Il y a d’abord la défiance de soi, qui, au début du Carême, fera désirer de progresser dans les vertus :
Telle est la vraie justice des parfaits qu’ils n’osent jamais se croire parfaits, de peur qu’abandonnant leur résolution de poursuivre le chemin avant d’être au but, ils ne succombent au danger de défaillir au moment même où ils perdraient le désir d’avancer (II, 1).
Vient ensuite l’évidence de tous les périls moraux qui nous environnent en cette vie et doivent nous inspirer une salutaire prudence :
Qui donc, placé dans l’incertain de cette vie, se trouvera exempt de tentation ou libre de faute ? Qui donc ne souhaiterait de se voir ajouter quelque chose dans le domaine de la vertu ou retrancher quelque chose dans celui du péché ? Car l’adversité nuit et la prospérité corrompt, et il n’y a pas moins de péril à manquer de ce qu’on désire qu’à regorger de ce qu’on nous accorde. Des guet-apens sont cachés dans l’abondance des richesses, des guet-apens encore dans la gêne de la pauvreté : par celles-là, on est élevé et rendu orgueilleux, par celle-ci, on est poussé aux plaintes. La santé est cause de tentation, la maladie cause de tentation, la première étant matière à négligence et la seconde sujet de tristesse. Un piège se dissimule dans la sécurité, un piège dans la crainte, et il importe peu que l’âme possédée d’un amour terrestre soit absorbée par la joie ou par les soucis, puisque la maladie est la même, qu’on languisse sous l’effet d’une volupté vaine ou qu’on se fatigue sous l’effet d’une sollicitude inquiète (XI, 1).
A cela s’ajoute l’incertitude de notre jugement moral :
Dans la poursuite des vertus, le juste milieu est imprécis et incertain le discernement (V, 2).
Lorsqu’on est placé à la limite du bien et du mal, il est bien difficile de garder la mesure dans le plus subtil des jugements.
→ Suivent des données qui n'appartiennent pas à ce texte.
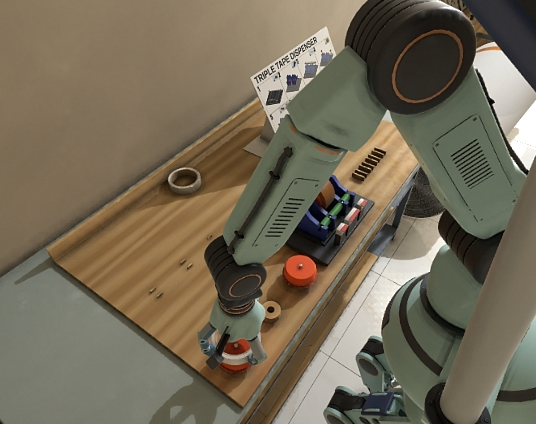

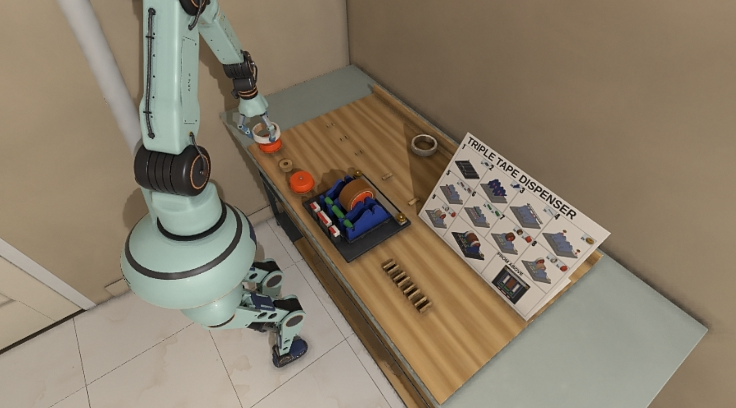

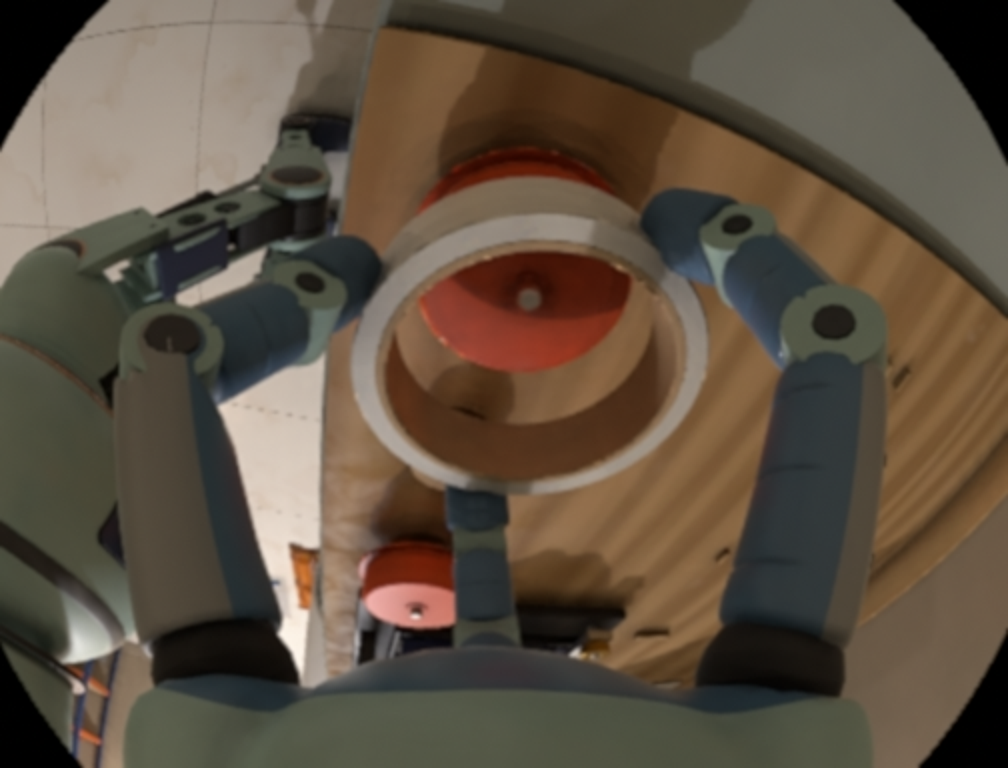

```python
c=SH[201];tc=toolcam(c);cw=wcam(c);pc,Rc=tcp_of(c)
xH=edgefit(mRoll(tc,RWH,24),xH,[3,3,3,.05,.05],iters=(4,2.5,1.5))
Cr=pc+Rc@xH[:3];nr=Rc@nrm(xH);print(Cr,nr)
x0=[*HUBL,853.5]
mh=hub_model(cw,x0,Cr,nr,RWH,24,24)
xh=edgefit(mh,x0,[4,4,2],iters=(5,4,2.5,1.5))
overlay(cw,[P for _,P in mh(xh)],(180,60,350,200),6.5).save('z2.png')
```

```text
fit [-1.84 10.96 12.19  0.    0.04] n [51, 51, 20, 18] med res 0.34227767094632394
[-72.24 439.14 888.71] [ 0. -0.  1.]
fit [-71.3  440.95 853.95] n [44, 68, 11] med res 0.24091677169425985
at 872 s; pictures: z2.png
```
Tout cela confirme la parole de la Vérité qui nous apprend qu’étroite et ardue est la voie qui mène à la vie.
Il faut en prendre conscience au début du Carême, alors que nous portons notre choix sur l’une des voies qui s’ouvrent à nous, soit la route large qui entraîne à la mort, soit le chemin des vertus qui est en quelque façon caché et secret, car ce n’est qu’en espérance que nous sommes sauvés, et la vraie foi aime par-dessus tout ce qui ne tombe pas sous le sens de la chair (XI, 2).
Ces derniers mots sont une invitation à intérioriser notre recherche vertueuse et à travailler en profondeur.
Notre humilité se nourrira enfin de la conscience plus vive de notre condition de pécheur :
C’est orgueil que de prétendre éviter facilement le péché, puisque cette présomption même est péché, selon la parole du bienheureux apôtre Jean : Si nous nous prétendons sans péché, nous nous trompons nous-mêmes, et la vérité n’est pas en nous (III, 1).